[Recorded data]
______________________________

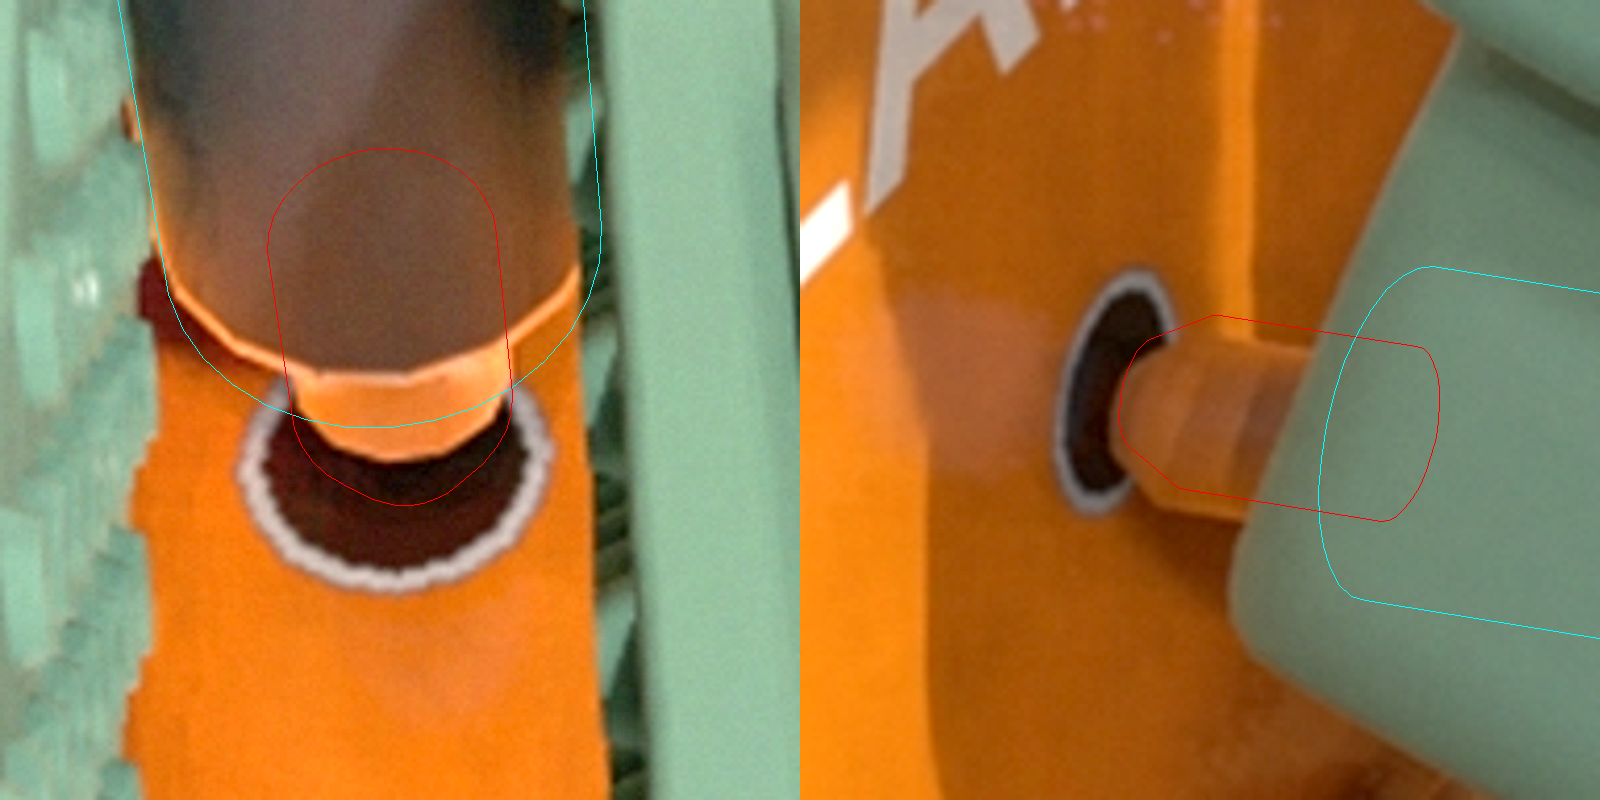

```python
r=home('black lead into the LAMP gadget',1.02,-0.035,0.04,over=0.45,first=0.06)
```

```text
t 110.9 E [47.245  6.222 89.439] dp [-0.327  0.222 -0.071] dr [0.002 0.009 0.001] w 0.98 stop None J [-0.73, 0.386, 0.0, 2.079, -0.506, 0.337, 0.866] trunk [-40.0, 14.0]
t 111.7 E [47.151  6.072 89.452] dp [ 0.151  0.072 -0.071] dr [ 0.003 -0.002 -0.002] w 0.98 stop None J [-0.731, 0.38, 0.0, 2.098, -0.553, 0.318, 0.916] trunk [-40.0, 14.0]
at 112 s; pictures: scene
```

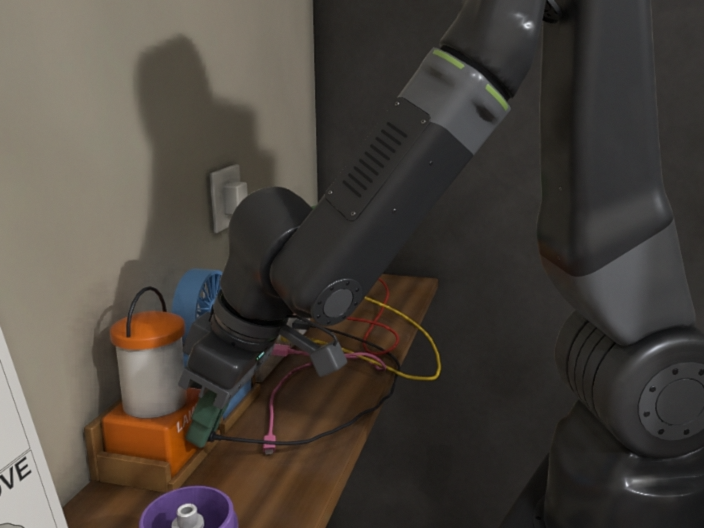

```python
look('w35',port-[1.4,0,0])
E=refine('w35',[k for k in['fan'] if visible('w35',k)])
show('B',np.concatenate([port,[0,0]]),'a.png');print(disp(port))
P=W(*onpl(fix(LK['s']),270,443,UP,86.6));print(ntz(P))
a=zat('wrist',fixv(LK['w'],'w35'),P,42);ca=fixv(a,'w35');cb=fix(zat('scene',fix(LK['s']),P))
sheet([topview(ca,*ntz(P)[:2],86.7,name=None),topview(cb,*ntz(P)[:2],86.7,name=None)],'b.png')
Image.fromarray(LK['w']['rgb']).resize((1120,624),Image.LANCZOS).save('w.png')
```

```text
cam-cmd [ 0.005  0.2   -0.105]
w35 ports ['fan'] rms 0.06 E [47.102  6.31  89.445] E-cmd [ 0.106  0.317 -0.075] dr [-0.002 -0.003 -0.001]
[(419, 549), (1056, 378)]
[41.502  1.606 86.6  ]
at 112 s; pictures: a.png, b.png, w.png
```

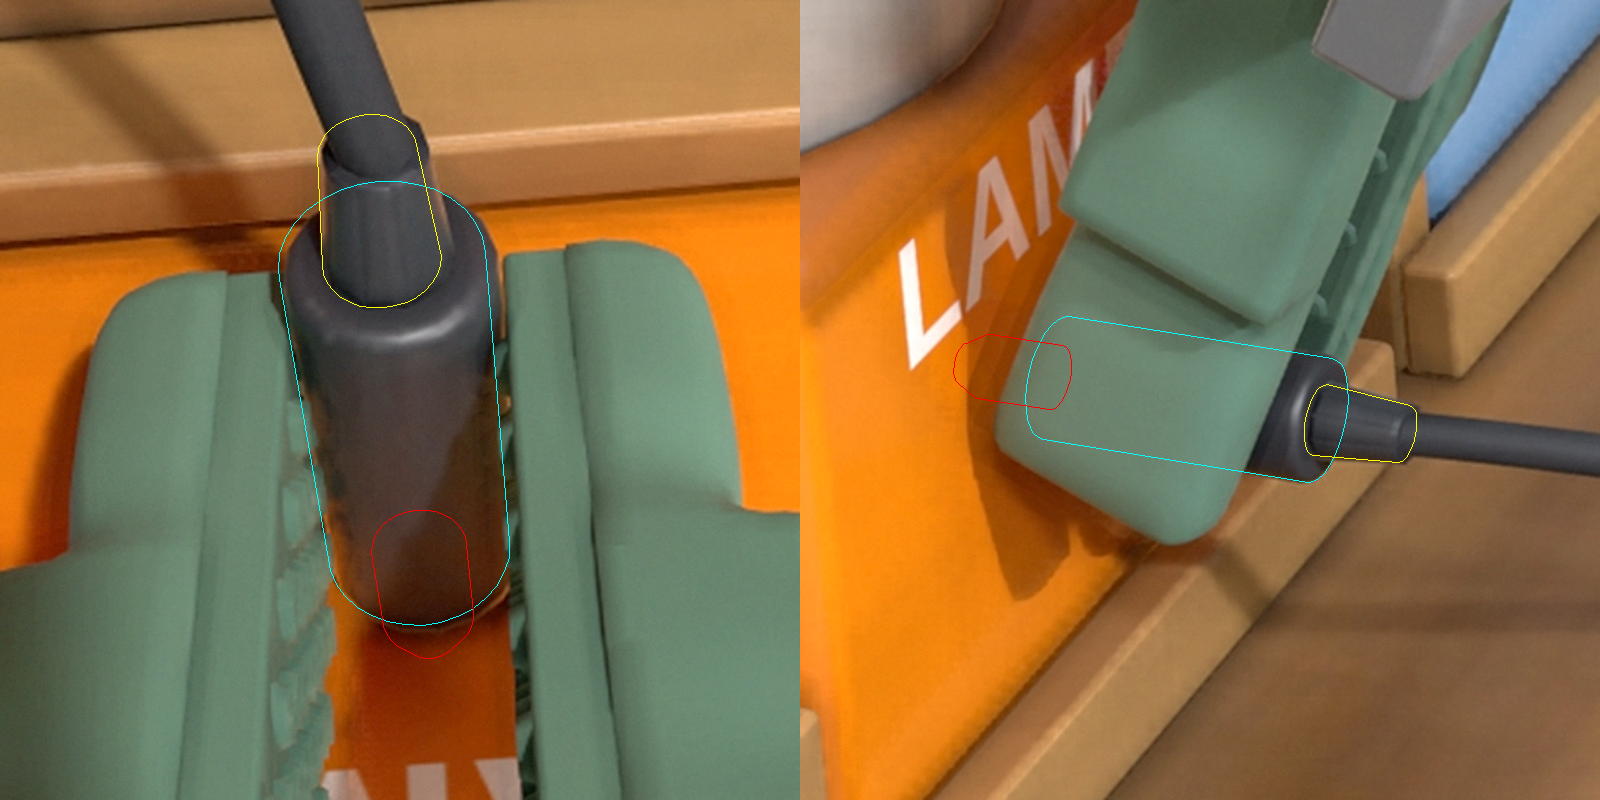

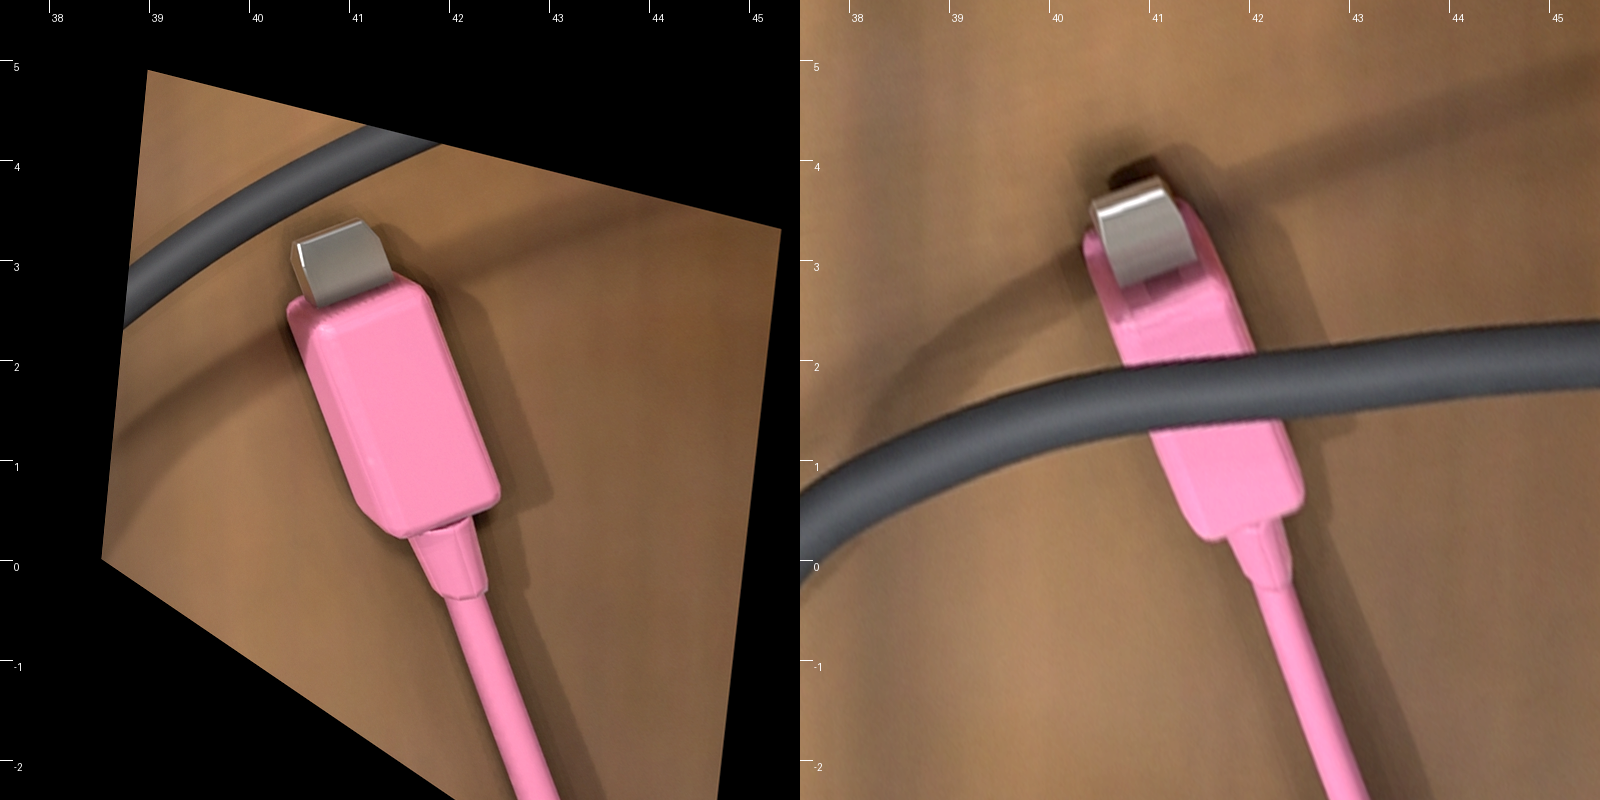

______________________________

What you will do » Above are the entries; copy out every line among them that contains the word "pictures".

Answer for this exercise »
at 112 s; pictures: scene
at 112 s; pictures: a.png, b.png, w.png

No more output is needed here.